Maria regardait par la fenêtre les champs blancs que cerclait le bois solennel; la ferveur religieuse, la montée de son amour adolescent, le son remuant des voix familières se fondaient dans son coeur en une seule émotion. En vérité, le monde était tout plein d'amour ce soir-là, d'amour profane et d'amour sacré, également simples et forts, envisagés tous deux comme des choses naturelles et nécessaires; ils étaient tout mêlés l'un à l'autre, de sorte que les prières qui appelaient la bienveillance de la divinité sur des êtres chers n'étaient guère que des moyens de manifester l'amour humain, et que les naïves complaintes amoureuses étaient chantées avec la voix grave et solennelle et l'air d'extase des invocations surhumaines.
...je voudrais que la rose Fût encore au rosier, Et que le rosier même À la mer fût jeté. Il y a longtemps que je t'aime, Jamais je ne t'oublierai...
«Je vous salue, Marie, pleine de grâce...»
La chanson finie, Maria avait machinalement repris ses prières avec une ferveur renouvelée, et de nouveau les Ave s'égrenèrent.
La petite Alma-Rose, endormie sur les genoux de son père, fut déshabillée et portée dans son lit; Télesphore la suivit; bientôt Tit'Bé à son tour s'étira, puis remplit le poêle de bouleau vert; le père Chapdelaine fit un dernier voyage à l'étable et rentra en courant disant que le froid augmentait.
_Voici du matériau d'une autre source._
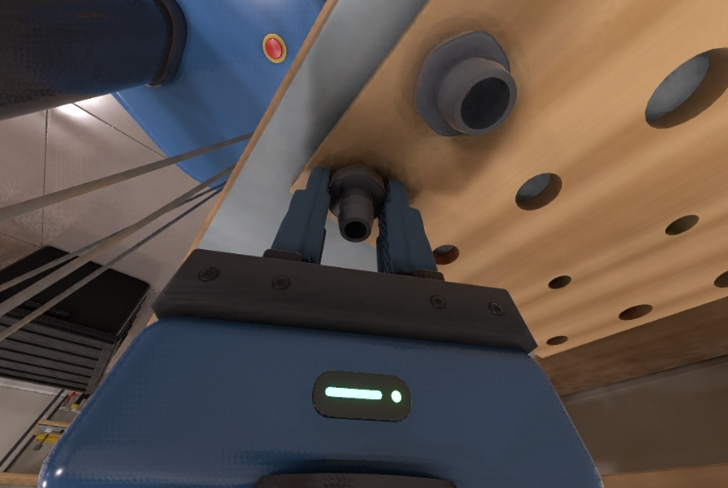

Tous furent couchés bientôt, sauf Maria.
- Tu n'oublieras pas d'éteindre la lampe?
- Non, son père.
Elle l'éteignit de suite, préférant l'ombre, et revint s'asseoir près de la fenêtre et récita ses derniers Ave. Quand elle eut terminé, un scrupule lui vint et une crainte de s'être peut-être trompée dans leur nombre, parce qu'elle n'avait pas toujours pu compter sur les grains de son chapelet. Par prudence elle en dit encore cinquante et s'arrêta alors, étourdie, lasse, mais heureuse et pleine de confiance, comme si elle venait de recevoir une promesse solennelle.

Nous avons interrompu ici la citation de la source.